Le «port» de Youpwè est le principal lieu de vente de poisson frais à Douala, la capitale économique du Cameroun. Dans ce marché, situé sur les rives du fleuve Wouri, qui traverse la ville, accostent tous les jours petits bateaux et pirogues de pêcheurs. Ici aussi, viennent se régaler, dans les petits restaurants aménagés, les touristes et les habitants de la ville, quand ils ne s’approvisionnent pas tout simplement pour le reste de la semaine.

Mais selon le quotidien camerounais Mutations, la fréquentation de ce lieu est en forte baisse depuis quelques temps. Et pour cause: les poissons vendus ici et pêchés au large du Wouri seraient toxiques. Et malgré l’interdiction par les autorités, ils continuent d’être vendus au détriment de la santé des populations.

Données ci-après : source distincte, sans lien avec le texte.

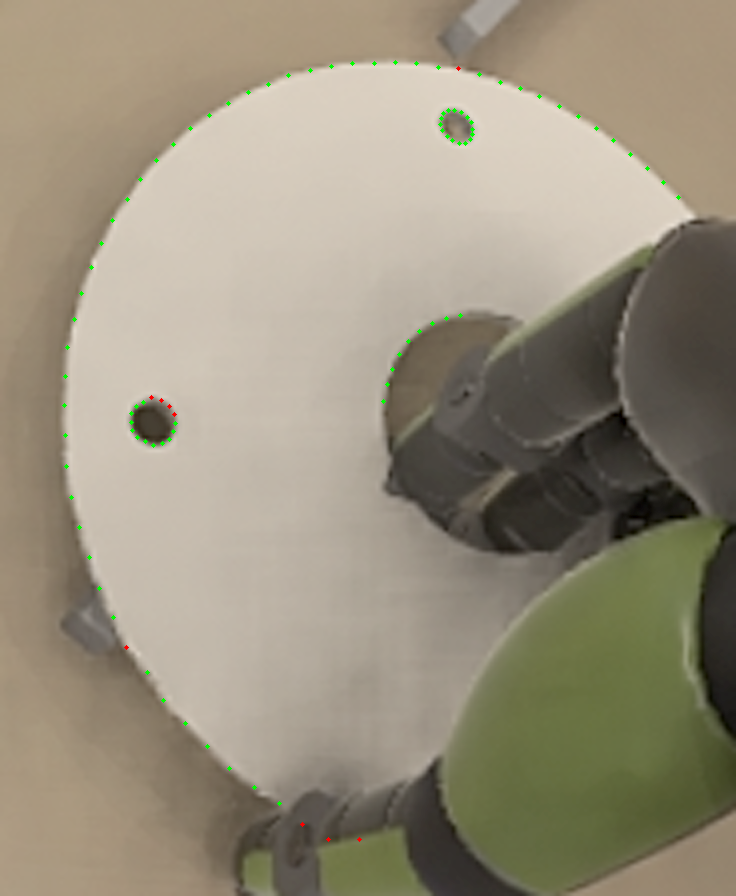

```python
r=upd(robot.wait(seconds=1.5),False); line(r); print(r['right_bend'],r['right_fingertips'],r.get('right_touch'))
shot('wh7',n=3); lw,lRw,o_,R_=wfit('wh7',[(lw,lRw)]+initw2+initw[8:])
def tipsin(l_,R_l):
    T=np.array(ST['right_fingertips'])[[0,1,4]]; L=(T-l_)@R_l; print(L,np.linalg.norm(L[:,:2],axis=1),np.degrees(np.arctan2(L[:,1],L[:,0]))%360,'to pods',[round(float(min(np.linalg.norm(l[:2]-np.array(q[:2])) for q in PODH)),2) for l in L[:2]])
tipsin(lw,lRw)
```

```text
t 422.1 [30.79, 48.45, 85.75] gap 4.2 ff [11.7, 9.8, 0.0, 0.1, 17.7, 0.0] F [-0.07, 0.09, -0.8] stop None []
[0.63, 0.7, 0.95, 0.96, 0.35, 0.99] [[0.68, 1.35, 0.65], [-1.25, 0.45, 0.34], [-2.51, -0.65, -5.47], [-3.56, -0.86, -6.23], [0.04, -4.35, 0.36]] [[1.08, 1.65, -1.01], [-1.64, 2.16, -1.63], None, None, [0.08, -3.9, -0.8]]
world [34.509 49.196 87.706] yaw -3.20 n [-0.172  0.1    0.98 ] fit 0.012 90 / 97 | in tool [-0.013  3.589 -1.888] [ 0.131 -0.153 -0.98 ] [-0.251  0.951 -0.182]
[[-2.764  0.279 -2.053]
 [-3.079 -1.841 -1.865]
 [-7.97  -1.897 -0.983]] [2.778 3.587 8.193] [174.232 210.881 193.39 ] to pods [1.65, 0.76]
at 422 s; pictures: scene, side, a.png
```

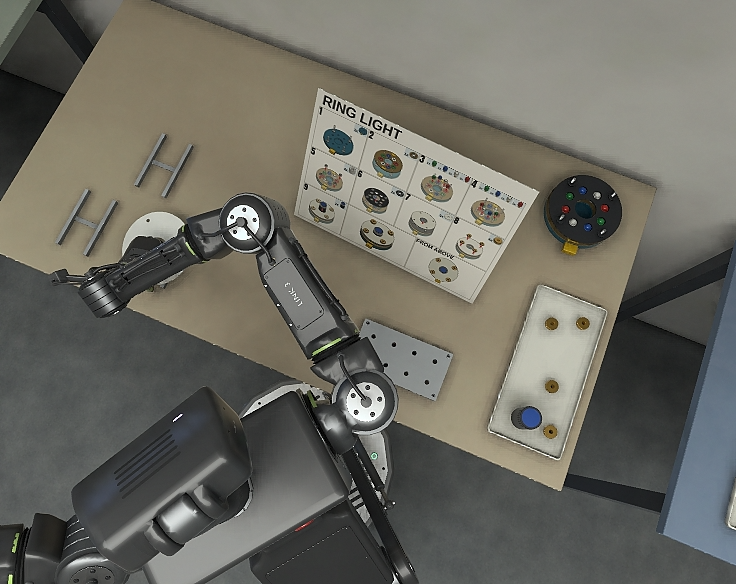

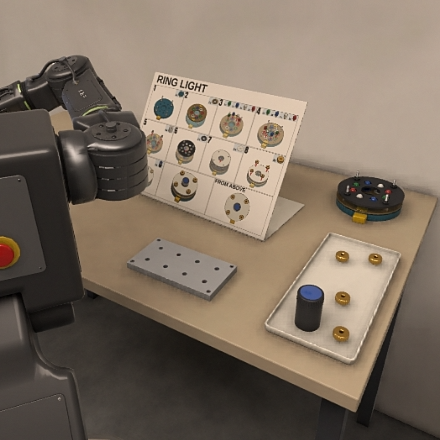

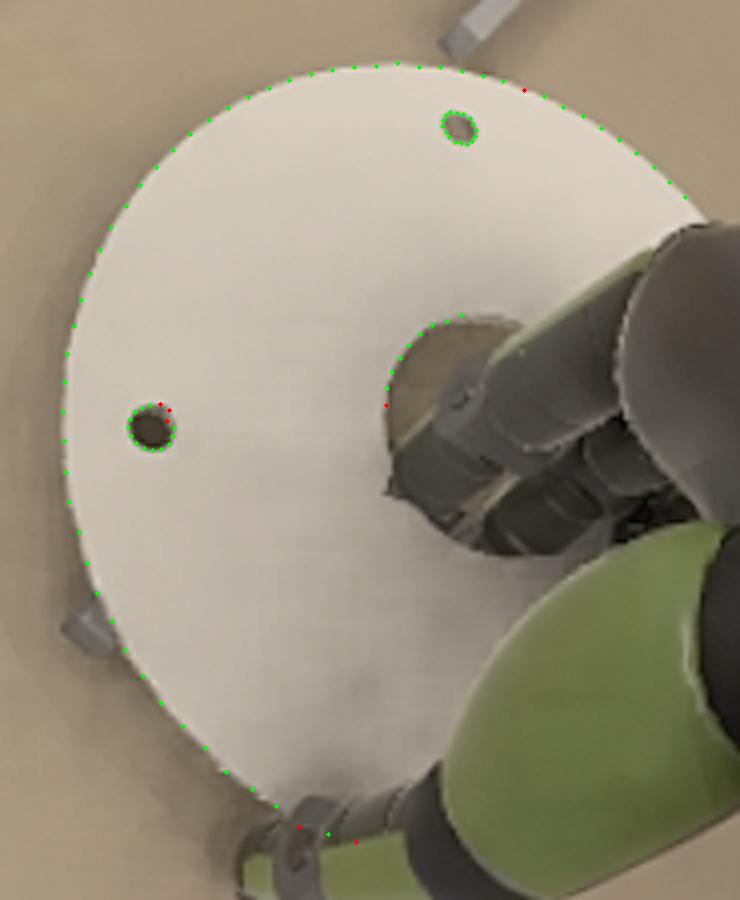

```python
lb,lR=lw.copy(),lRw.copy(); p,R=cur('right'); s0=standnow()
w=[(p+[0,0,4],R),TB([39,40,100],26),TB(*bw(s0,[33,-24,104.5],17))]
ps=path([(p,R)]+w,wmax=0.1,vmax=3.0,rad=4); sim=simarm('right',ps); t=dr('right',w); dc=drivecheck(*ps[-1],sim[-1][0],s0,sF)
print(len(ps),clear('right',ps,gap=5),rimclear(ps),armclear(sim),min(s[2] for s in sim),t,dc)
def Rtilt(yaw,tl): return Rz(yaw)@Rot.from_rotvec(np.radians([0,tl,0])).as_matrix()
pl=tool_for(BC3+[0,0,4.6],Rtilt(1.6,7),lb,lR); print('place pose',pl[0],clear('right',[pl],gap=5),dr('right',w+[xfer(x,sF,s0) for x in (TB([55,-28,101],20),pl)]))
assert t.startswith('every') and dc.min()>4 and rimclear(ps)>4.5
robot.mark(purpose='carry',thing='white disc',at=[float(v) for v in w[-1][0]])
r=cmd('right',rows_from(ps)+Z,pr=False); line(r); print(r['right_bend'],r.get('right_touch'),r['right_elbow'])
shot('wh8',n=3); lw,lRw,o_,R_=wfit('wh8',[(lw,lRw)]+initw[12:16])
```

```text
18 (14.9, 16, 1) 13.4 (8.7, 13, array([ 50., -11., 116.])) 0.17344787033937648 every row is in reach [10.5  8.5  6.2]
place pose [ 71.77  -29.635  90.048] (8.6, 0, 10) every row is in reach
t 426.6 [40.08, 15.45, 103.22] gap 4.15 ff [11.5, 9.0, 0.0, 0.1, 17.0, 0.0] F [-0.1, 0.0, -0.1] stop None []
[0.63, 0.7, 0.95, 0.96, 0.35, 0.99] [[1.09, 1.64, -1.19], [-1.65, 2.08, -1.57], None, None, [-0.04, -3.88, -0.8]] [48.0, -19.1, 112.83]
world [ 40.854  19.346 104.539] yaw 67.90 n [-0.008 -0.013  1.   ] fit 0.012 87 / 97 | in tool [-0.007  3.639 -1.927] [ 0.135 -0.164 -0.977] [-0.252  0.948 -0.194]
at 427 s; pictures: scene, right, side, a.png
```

Début juin 2011, des cas d’intoxication alimentaire ont été signalés —dont un décès—, après consommation de poissons pêchés à la Gamaline, un puissant pesticide qui détruit la faune et la flore:

«En mer, il y a des endroits où les pêcheurs Nigérians pêchent à l’aide de la Gamaline. Ils jettent le produit pendant la marée basse. Celui-ci tue les poissons qui remontent à la surface pendant la marée haute. Et lorsque la marée est à nouveau basse, ces pêcheurs viennent ramasser le poisson», confie le pêcheur Franckson Abiassou au quotidien Mutations.

Pourtant, une note conjointe de la police et des responsables sanitaires, signée en juin 2011, détaille les dispositions prises pour lutter contre l’utilisation de ce produit chimique pour la pêche au Cameroun, particulièrement sur le fleuve Wouri, qui se jette dans l’océan Atlantique.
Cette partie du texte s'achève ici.